The same data used to analyze Jupiter's rotation contain information on the planet's interior structure and composition. Not knowing the interior rotation was severely limiting the ability to probe the deep interior. "Now our work can really begin in earnest -- determining the interior composition of the solar system's largest planet," said Guillot.
At the meeting, the mission's deputy-principal investigator, Jack Connerney of the Space Research Corporation, Annapolis, Maryland, presented the first detailed view of the dynamo, or engine, powering the magnetic field of Jupiter.
Connerney and colleagues produced the new magnetic field model from measurements made during eight orbits of Jupiter.

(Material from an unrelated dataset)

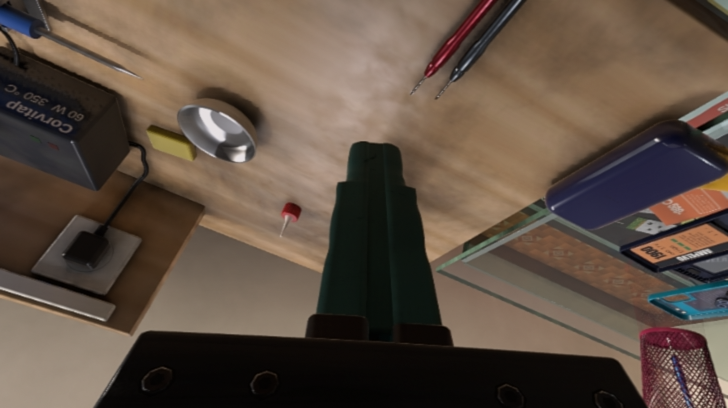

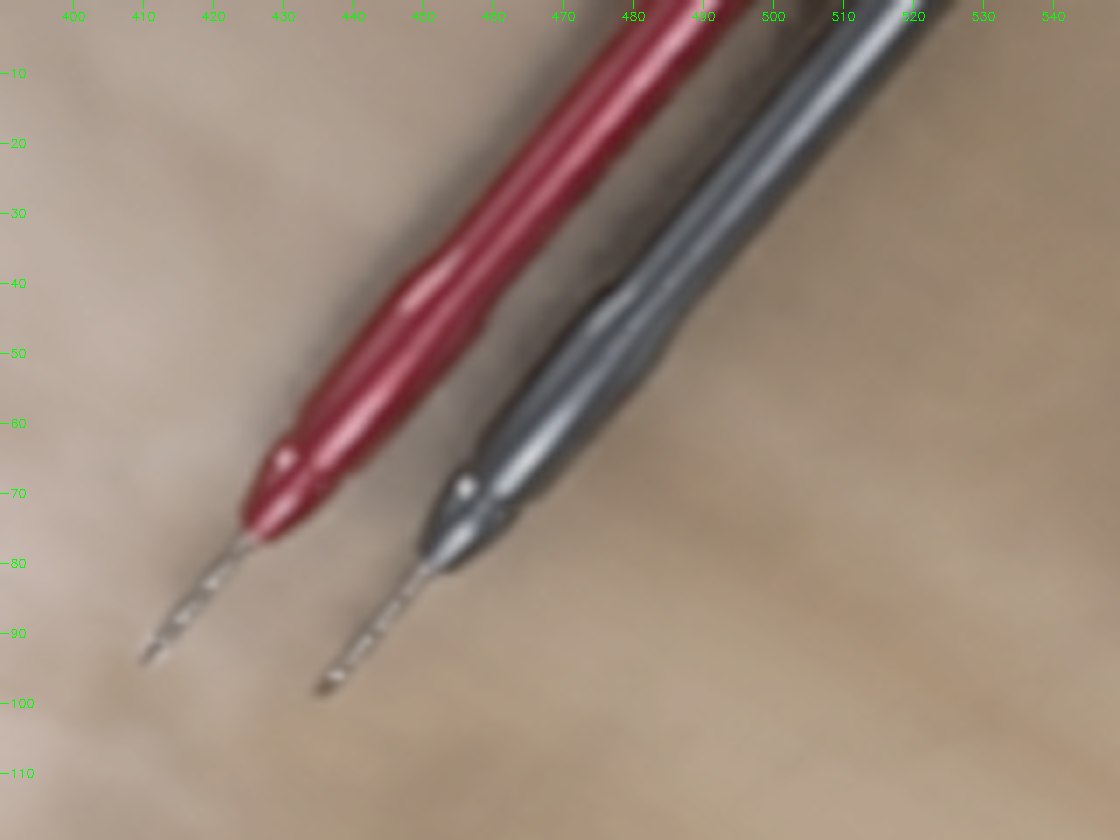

From those, they derived maps of the magnetic field at the surface and in the region below the surface where the dynamo is thought to originate. Because Jupiter is a gas giant, "surface" is defined as one Jupiter radius, which is about 44,400 miles (71,450 kilometers).
These maps provide an extraordinary advancement in current knowledge and will guide the science team in planning the spacecraft's remaining observations.
"We're finding that Jupiter's magnetic field is unlike anything previously imagined,"said Connerney. "Juno's investigations of the magnetic environment at Jupiter represent the beginning of a new era in the studies of planetary dynamos."
The map Connerney's team made of the dynamo source region revealed unexpected irregularities, regions of surprising magnetic field intensity, and that Jupiter's magnetic field is more complex in the northern hemisphere than in the southern hemisphere. About halfway between the equator and the north pole lies an area where the magnetic field is intense and positive. It is flanked by areas that are less intense and negative. In the southern hemisphere, however, the magnetic field is consistently negative, becoming more and more intense from the equator to the pole.
The researchers are still figuring out why they would see these differences in a rotating planet that's generally thought of as more-or-less fluid.
"Juno is only about one third the way through its planed mapping mission and already we are beginning to discover hints on how Jupiter's dynamo works," said Connerney. "The team is really anxious to see the data from our remaining orbits."
Juno has logged nearly 122 million miles (200 million kilometers) to complete those 11 science passes since entering Jupiter's orbit on July 4, 2016. Juno's 12th science pass will be on May 24.
NASA's Jet Propulsion Laboratory, Pasadena, California, manages the Juno mission for the principal investigator, Scott Bolton, of the Southwest Research Institute in San Antonio. Juno is part of NASA's New Frontiers Program, which is managed at NASA's Marshall Space Flight Center in Huntsville, Alabama, for NASA's Science Mission Directorate. The Italian Space Agency (ASI), contributed two instruments, a Ka-band frequency translator (KaT) and the Jovian Infrared Auroral Mapper (JIRAM). Lockheed Martin Space, Denver, built the spacecraft.